Advances in neuroscience and genetics have opened up profound and difficult legal issues regarding individual behavior. For example, before her tragic death the late Jamie Grodsky published a set of stunningly good articles on the impacts of genetics science on environmental law and toxic torts, and my colleague at Vanderbilt, Owen Jones, heads a vast research project on neuroscience and the law.

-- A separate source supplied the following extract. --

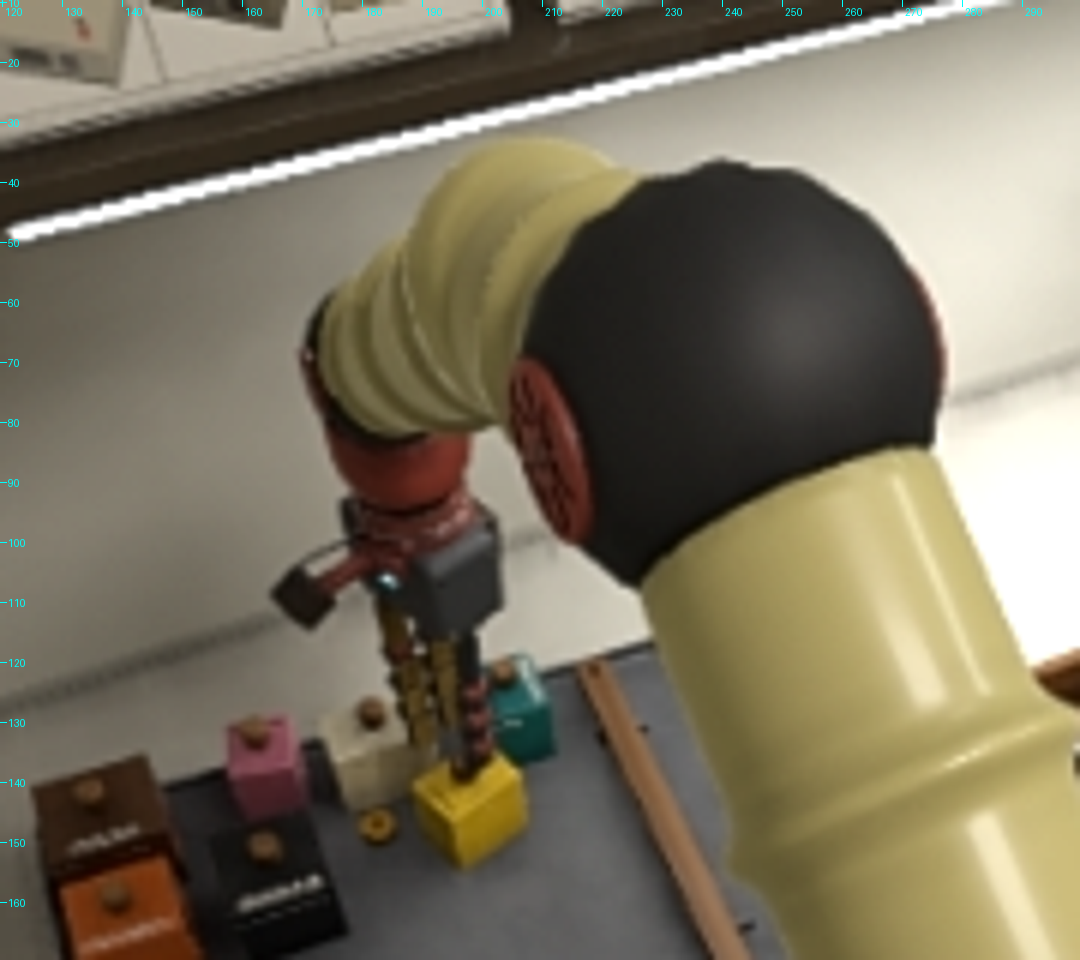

But at the other end of the spectrum, rapid advances are also underway in how we understand crowd behavior, and there are legal issues waiting to boil over. Like many of the issues covered in Law 2050, these advances are the direct result of the Big Data-computation combo, in this case aimed at the science of social networks (and I’m not just talking about the NSA…uh-oh, probably by just saying that they’ll start following my posts!). Of course we all know that Big Brother and even our friends and businesses are snooping through our social media. As the International Business Times reported earlier this week, for example, insurance companies scour claimant’s social media posts at the time of the accident to detect fraud, admissions of fault, and so on. My focus here is different–it’s on how we can learn what an individual does from studying his or her social network behavior, not just what he or she communicates to it (see here for a great summary of legal issues surrounding the latter).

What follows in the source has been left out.